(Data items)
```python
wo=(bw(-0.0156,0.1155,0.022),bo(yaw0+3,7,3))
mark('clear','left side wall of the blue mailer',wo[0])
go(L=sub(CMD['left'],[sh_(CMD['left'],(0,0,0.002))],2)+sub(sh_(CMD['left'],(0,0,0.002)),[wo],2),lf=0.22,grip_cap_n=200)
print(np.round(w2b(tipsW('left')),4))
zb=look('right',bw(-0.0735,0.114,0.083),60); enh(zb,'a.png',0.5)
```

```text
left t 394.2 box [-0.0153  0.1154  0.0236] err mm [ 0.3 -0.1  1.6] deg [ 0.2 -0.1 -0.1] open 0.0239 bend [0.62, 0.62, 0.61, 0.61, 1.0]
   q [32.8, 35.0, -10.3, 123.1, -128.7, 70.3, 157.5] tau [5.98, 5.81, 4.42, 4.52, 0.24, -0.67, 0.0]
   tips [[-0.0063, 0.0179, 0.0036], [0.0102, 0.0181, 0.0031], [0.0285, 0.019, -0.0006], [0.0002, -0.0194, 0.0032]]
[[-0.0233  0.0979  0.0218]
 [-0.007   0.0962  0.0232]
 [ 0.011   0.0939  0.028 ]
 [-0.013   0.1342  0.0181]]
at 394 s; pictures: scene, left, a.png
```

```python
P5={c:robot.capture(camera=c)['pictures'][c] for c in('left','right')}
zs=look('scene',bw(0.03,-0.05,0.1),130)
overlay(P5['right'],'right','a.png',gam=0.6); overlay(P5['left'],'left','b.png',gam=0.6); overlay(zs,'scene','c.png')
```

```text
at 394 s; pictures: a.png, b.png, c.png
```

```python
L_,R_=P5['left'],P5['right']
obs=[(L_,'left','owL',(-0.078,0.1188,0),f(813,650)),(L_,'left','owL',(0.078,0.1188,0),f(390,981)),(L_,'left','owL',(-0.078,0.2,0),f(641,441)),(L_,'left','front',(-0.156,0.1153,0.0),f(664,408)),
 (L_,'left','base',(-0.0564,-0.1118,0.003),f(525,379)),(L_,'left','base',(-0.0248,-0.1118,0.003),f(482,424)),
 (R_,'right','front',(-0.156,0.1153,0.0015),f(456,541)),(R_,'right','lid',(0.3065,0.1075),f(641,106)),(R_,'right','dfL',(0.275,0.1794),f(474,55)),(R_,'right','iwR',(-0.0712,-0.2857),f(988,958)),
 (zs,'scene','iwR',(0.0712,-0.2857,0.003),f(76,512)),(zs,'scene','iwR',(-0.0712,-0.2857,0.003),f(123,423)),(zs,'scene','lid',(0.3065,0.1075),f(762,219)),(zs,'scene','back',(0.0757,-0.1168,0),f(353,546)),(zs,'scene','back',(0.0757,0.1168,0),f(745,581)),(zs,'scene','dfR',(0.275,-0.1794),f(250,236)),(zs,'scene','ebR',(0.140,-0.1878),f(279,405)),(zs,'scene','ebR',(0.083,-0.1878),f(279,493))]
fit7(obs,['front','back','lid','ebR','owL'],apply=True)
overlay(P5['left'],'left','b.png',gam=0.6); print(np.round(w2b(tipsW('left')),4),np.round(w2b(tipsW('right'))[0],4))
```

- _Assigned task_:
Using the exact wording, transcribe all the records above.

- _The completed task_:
```python
wo=(bw(-0.0156,0.1155,0.022),bo(yaw0+3,7,3))
mark('clear','left side wall of the blue mailer',wo[0])
go(L=sub(CMD['left'],[sh_(CMD['left'],(0,0,0.002))],2)+sub(sh_(CMD['left'],(0,0,0.002)),[wo],2),lf=0.22,grip_cap_n=200)
print(np.round(w2b(tipsW('left')),4))
zb=look('right',bw(-0.0735,0.114,0.083),60); enh(zb,'a.png',0.5)
```

```text
left t 394.2 box [-0.0153  0.1154  0.0236] err mm [ 0.3 -0.1  1.6] deg [ 0.2 -0.1 -0.1] open 0.0239 bend [0.62, 0.62, 0.61, 0.61, 1.0]
   q [32.8, 35.0, -10.3, 123.1, -128.7, 70.3, 157.5] tau [5.98, 5.81, 4.42, 4.52, 0.24, -0.67, 0.0]
   tips [[-0.0063, 0.0179, 0.0036], [0.0102, 0.0181, 0.0031], [0.0285, 0.019, -0.0006], [0.0002, -0.0194, 0.0032]]
[[-0.0233  0.0979  0.0218]
 [-0.007   0.0962  0.0232]
 [ 0.011   0.0939  0.028 ]
 [-0.013   0.1342  0.0181]]
at 394 s; pictures: scene, left, a.png
```

```python
P5={c:robot.capture(camera=c)['pictures'][c] for c in('left','right')}
zs=look('scene',bw(0.03,-0.05,0.1),130)
overlay(P5['right'],'right','a.png',gam=0.6); overlay(P5['left'],'left','b.png',gam=0.6); overlay(zs,'scene','c.png')
```

```text
at 394 s; pictures: a.png, b.png, c.png
```

```python
L_,R_=P5['left'],P5['right']
obs=[(L_,'left','owL',(-0.078,0.1188,0),f(813,650)),(L_,'left','owL',(0.078,0.1188,0),f(390,981)),(L_,'left','owL',(-0.078,0.2,0),f(641,441)),(L_,'left','front',(-0.156,0.1153,0.0),f(664,408)),
 (L_,'left','base',(-0.0564,-0.1118,0.003),f(525,379)),(L_,'left','base',(-0.0248,-0.1118,0.003),f(482,424)),
 (R_,'right','front',(-0.156,0.1153,0.0015),f(456,541)),(R_,'right','lid',(0.3065,0.1075),f(641,106)),(R_,'right','dfL',(0.275,0.1794),f(474,55)),(R_,'right','iwR',(-0.0712,-0.2857),f(988,958)),
 (zs,'scene','iwR',(0.0712,-0.2857,0.003),f(76,512)),(zs,'scene','iwR',(-0.0712,-0.2857,0.003),f(123,423)),(zs,'scene','lid',(0.3065,0.1075),f(762,219)),(zs,'scene','back',(0.0757,-0.1168,0),f(353,546)),(zs,'scene','back',(0.0757,0.1168,0),f(745,581)),(zs,'scene','dfR',(0.275,-0.1794),f(250,236)),(zs,'scene','ebR',(0.140,-0.1878),f(279,405)),(zs,'scene','ebR',(0.083,-0.1878),f(279,493))]
fit7(obs,['front','back','lid','ebR','owL'],apply=True)
overlay(P5['left'],'left','b.png',gam=0.6); print(np.round(w2b(tipsW('left')),4),np.round(w2b(tipsW('right'))[0],4))
```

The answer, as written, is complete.